Un aliado de Trump amplió una investigación dirigida a exfuncionarios que investigaron al presidente, lo que generó preocupaciones sobre una posible caza de brujas política.
Trump han ampliado una investigación sobre exfuncionarios del gobierno que investigaron al presidente, lo que genera temores de una caza de brujas política. Jason A. Reding Quiñones, el fiscal federal para el Distrito del Sur de Florida, está liderando la investigación ampliada, que algunos de los partidarios del presidente esperaban que descubriera una "gran conspiración" contra él.
La investigación representa la escalada más reciente en los esfuerzos de la administración Trump para socavar y desacreditar las investigaciones sobre la conducta del presidente.
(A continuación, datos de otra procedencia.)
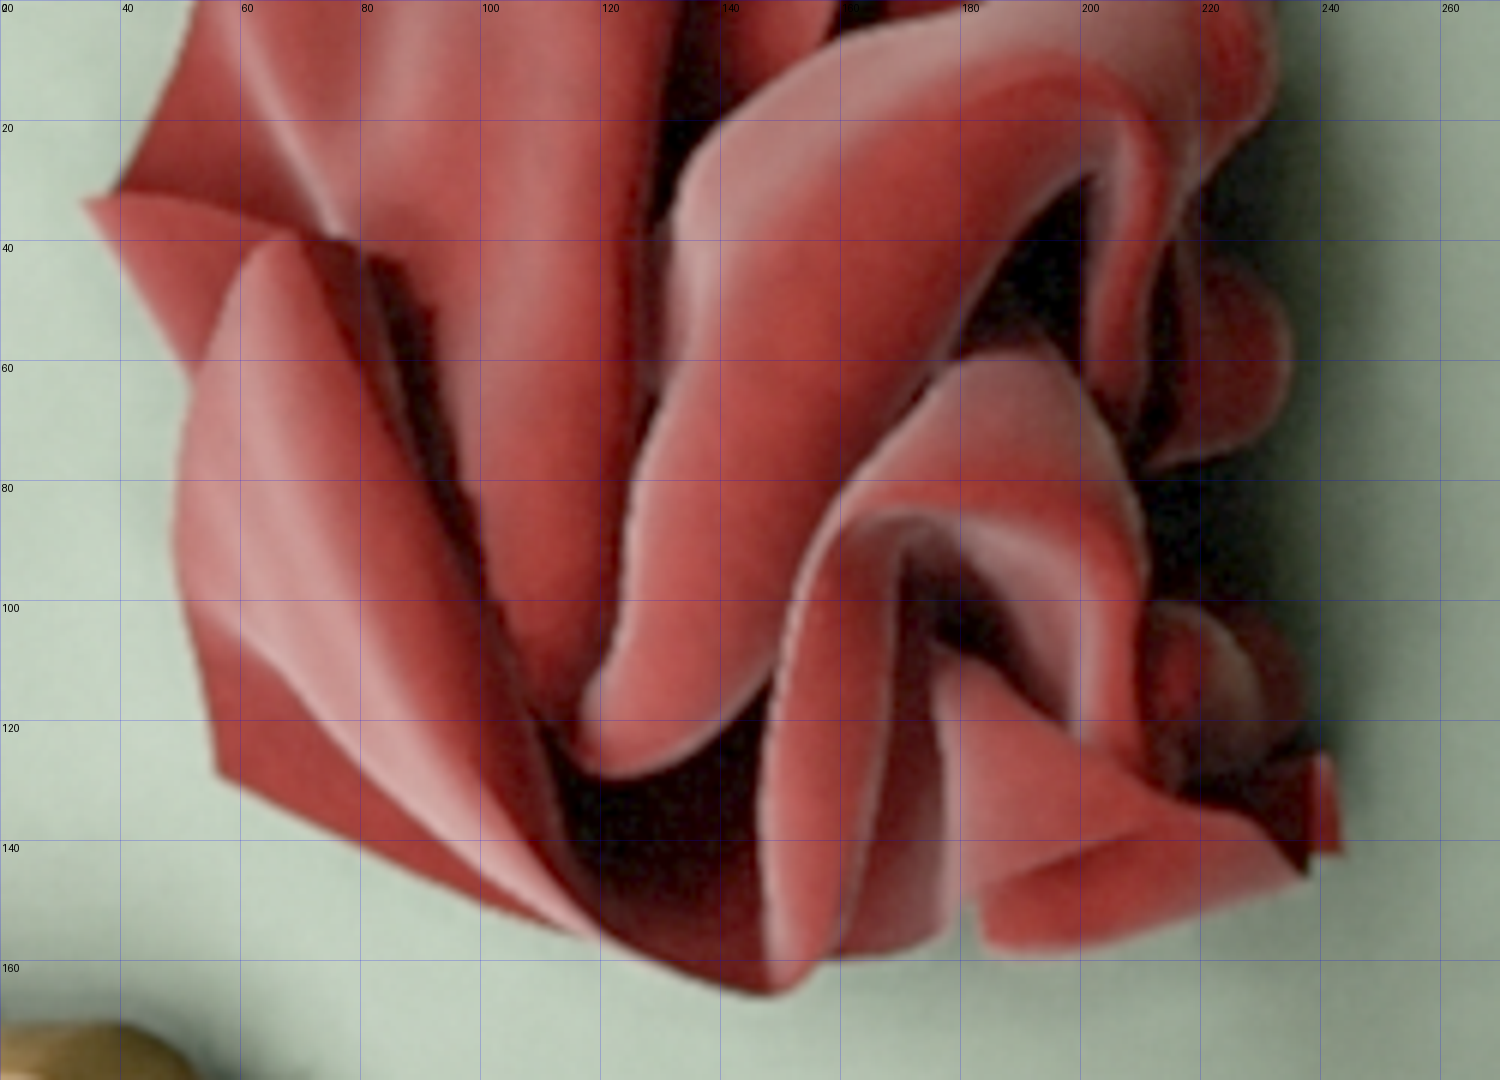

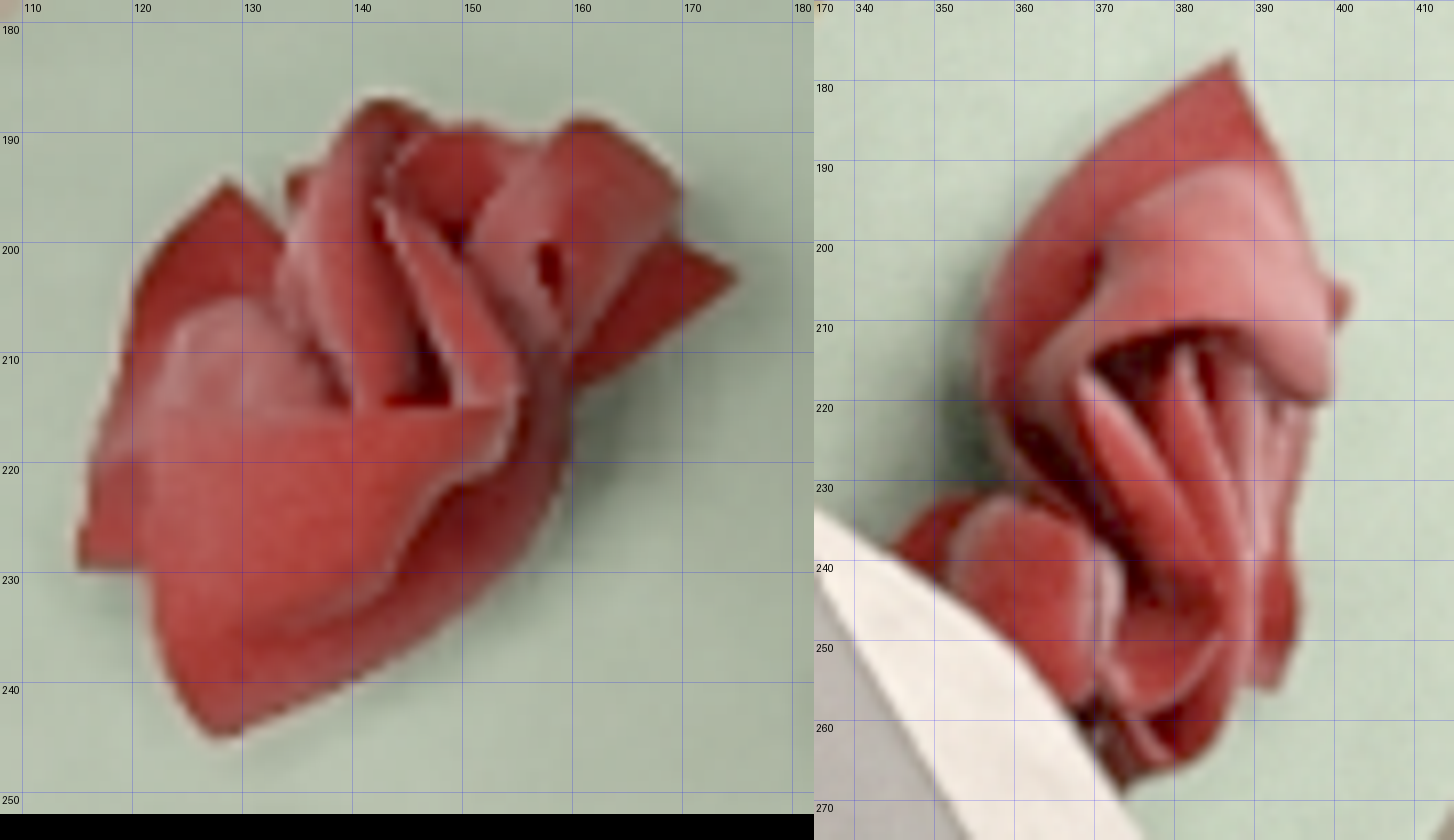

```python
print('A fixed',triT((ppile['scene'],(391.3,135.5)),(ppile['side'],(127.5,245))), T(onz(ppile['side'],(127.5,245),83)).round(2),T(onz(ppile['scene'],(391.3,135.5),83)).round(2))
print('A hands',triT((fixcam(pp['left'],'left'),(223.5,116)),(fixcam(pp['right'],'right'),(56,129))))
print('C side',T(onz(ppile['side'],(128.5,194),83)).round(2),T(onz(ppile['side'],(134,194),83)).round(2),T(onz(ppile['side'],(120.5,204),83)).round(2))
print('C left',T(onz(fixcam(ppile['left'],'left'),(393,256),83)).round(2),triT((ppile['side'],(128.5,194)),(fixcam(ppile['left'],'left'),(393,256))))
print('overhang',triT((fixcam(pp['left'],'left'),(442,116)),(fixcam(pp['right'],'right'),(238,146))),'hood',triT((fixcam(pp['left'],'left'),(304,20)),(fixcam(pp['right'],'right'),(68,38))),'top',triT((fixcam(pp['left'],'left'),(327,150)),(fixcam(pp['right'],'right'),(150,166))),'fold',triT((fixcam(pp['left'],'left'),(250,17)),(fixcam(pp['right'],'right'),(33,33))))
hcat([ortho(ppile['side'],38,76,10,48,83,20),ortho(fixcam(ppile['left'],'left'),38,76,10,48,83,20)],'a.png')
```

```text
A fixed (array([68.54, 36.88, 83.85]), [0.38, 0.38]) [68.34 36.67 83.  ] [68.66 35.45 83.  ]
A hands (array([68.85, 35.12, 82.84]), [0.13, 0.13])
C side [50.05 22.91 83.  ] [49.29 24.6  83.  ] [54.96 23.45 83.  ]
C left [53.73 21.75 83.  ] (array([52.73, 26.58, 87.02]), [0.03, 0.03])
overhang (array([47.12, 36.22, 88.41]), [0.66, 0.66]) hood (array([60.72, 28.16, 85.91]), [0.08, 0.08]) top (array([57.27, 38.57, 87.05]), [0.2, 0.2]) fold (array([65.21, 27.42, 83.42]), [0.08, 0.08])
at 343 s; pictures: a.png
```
Se produce cuando el Departamento de Justicia ya enfrenta críticas por parecer ceder a la presión política de la Casa Blanca.
Los críticos han acusado al equipo de Trump de tratar de distraer la atención del juicio político del presidente y otros escándalos atacando a quienes lo investigaron anteriormente. Muchos ven la investigación ampliada como un intento de desacreditar el trabajo de ex funcionarios e intimidar a los empleados del gobierno que deseen escudriñar las acciones de la administración.
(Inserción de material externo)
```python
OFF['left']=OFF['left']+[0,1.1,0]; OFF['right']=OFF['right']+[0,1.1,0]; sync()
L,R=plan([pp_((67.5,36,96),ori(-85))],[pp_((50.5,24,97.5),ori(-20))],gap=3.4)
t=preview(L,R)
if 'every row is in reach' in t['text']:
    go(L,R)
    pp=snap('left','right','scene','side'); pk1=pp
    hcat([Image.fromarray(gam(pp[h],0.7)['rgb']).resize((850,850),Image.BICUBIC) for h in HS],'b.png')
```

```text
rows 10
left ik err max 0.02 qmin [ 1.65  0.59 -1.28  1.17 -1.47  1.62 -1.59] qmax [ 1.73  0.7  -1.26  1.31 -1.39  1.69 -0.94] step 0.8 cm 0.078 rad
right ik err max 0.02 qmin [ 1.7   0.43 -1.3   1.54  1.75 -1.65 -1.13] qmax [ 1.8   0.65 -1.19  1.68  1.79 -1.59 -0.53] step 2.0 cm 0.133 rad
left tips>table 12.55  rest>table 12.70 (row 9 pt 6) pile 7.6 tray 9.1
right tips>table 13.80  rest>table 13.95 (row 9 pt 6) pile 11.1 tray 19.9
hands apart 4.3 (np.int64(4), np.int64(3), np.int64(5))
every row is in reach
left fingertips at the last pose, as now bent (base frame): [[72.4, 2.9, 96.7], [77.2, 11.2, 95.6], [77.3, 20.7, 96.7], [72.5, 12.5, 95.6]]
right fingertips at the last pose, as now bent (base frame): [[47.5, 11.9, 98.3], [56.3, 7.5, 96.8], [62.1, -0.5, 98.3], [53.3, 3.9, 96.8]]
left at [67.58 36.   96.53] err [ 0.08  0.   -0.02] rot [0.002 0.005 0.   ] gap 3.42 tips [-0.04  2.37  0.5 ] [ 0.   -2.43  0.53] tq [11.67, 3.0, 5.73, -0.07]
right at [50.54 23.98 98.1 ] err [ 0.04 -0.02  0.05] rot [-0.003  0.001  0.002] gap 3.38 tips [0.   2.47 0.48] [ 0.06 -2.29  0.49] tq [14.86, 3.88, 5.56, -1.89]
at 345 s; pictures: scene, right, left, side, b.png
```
"Esta es una politización peligrosa del Departamento de Justicia", dijo Barbara McQuade, ex fiscal federal. "Parece ser un intento de acosar e intimidar a funcionarios de carrera que simplemente estaban haciendo su trabajo".
La investigación se centra en una serie de exfuncionarios, incluido Andrew McCabe, el exdirector adjunto del FBI, y James Comey, el exdirector del FBI que fue despedido por Trump. También parece estar apuntando a Rod Rosenstein, el ex fiscal general adjunto que nombró a Robert Mueller para dirigir la investigación de Rusia.
Los críticos argumentan que la investigación es un intento políticamente motivado de socavar la credibilidad de quienes han examinado las acciones del presidente. Advierten que podría tener un efecto paralizador en los empleados del gobierno que pueden ser reacios a realizar investigaciones que podrían provocar la ira de la Casa Blanca.
La investigación ampliada es la última de una serie de acciones tomadas por la administración Trump para perseguir a quienes han investigado al presidente. Se produce tras el despido de múltiples inspectores generales y la degradación de funcionarios que han criticado la respuesta de la administración a la pandemia del coronavirus.
A medida que continúa la investigación, existe una creciente preocupación de que pueda erosionar aún más la independencia del Departamento de Justicia y socavar la confianza pública en la capacidad del gobierno para responsabilizar a los líderes.